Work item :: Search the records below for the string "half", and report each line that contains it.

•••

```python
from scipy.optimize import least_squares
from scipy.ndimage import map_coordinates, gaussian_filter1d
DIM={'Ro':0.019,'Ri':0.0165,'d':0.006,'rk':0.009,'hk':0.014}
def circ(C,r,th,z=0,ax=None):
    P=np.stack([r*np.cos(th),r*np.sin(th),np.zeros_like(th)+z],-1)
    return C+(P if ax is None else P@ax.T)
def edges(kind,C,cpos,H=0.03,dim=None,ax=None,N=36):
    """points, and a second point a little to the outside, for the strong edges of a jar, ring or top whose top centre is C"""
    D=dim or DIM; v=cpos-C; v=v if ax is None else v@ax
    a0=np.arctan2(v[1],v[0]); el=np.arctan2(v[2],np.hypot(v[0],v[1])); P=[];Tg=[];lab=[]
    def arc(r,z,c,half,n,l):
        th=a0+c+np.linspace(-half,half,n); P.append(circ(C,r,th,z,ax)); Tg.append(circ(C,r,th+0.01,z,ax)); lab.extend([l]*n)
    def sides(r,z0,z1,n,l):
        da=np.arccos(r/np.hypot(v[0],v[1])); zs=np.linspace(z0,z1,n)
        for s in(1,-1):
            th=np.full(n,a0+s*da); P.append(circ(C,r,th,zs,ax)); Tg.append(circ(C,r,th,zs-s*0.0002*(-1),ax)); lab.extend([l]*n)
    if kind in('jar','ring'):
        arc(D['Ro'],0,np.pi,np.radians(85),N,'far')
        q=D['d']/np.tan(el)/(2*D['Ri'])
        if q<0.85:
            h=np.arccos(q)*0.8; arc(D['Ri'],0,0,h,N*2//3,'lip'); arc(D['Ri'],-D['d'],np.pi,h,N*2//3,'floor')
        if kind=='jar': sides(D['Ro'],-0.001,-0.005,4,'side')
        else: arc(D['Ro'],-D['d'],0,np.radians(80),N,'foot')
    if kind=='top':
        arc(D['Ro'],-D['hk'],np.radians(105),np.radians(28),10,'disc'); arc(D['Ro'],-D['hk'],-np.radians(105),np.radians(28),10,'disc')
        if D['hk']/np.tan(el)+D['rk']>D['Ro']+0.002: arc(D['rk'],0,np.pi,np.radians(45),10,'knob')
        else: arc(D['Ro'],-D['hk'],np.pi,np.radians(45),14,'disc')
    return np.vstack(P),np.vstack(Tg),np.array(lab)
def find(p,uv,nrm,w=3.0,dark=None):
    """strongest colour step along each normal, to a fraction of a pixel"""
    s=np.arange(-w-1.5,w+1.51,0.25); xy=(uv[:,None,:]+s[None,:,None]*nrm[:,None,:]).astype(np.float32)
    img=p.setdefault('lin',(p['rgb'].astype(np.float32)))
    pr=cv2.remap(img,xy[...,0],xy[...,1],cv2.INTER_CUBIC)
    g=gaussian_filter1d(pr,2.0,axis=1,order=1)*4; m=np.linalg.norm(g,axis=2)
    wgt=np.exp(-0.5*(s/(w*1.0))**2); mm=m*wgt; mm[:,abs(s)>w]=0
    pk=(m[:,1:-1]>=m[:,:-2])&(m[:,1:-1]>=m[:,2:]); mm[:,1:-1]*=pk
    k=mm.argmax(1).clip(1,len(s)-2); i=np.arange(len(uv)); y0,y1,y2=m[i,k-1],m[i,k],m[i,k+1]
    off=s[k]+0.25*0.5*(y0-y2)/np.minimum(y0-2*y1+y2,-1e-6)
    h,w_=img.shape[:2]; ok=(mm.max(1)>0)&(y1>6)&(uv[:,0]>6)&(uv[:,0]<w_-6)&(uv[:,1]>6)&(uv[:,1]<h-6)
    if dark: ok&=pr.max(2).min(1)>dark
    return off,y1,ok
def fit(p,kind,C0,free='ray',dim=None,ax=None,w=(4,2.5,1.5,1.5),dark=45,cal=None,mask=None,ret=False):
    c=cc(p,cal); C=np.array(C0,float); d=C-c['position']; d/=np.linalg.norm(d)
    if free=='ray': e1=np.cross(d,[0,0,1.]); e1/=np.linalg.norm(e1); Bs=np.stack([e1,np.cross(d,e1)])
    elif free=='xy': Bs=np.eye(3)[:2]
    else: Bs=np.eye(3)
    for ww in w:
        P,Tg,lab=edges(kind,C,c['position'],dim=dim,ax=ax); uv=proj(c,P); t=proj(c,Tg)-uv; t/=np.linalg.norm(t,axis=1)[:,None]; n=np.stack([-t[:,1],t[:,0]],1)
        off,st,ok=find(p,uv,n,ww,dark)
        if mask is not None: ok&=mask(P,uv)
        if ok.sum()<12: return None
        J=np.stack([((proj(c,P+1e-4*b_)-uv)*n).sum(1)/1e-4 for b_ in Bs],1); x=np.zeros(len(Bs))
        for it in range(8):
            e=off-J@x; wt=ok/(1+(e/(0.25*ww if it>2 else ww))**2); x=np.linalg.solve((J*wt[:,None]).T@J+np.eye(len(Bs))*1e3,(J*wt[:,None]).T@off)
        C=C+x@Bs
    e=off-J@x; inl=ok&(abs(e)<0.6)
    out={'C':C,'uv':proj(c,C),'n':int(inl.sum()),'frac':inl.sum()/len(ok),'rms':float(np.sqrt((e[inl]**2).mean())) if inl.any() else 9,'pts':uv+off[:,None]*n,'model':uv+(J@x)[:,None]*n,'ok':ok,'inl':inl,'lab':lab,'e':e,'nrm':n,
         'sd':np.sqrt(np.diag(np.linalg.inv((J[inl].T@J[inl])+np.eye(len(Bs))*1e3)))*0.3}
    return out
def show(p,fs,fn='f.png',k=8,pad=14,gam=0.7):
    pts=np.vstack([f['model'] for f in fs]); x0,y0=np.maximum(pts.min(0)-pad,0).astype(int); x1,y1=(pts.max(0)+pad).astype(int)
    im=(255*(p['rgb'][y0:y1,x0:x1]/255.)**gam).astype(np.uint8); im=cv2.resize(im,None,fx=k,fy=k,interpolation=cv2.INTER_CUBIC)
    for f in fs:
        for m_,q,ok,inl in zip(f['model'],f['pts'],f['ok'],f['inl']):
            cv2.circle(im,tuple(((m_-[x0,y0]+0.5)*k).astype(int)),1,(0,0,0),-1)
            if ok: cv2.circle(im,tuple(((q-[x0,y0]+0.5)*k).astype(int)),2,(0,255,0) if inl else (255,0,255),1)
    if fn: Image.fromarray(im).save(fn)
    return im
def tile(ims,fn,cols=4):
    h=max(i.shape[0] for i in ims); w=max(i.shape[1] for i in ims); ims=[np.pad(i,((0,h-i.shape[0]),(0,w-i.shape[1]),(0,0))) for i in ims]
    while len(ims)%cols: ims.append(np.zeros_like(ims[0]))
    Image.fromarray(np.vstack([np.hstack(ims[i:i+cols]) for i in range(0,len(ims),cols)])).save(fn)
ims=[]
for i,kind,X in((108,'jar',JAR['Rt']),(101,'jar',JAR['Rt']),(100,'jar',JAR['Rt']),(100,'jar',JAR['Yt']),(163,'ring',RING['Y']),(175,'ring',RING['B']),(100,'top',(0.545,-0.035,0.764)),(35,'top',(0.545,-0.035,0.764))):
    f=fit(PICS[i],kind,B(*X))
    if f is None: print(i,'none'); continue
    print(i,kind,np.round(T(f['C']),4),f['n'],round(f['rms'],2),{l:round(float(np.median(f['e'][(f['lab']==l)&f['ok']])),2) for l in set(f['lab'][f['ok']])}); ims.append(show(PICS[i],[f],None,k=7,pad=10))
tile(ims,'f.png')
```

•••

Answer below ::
    def arc(r,z,c,half,n,l):
        th=a0+c+np.linspace(-half,half,n); P.append(circ(C,r,th,z,ax)); Tg.append(circ(C,r,th+0.01,z,ax)); lab.extend([l]*n)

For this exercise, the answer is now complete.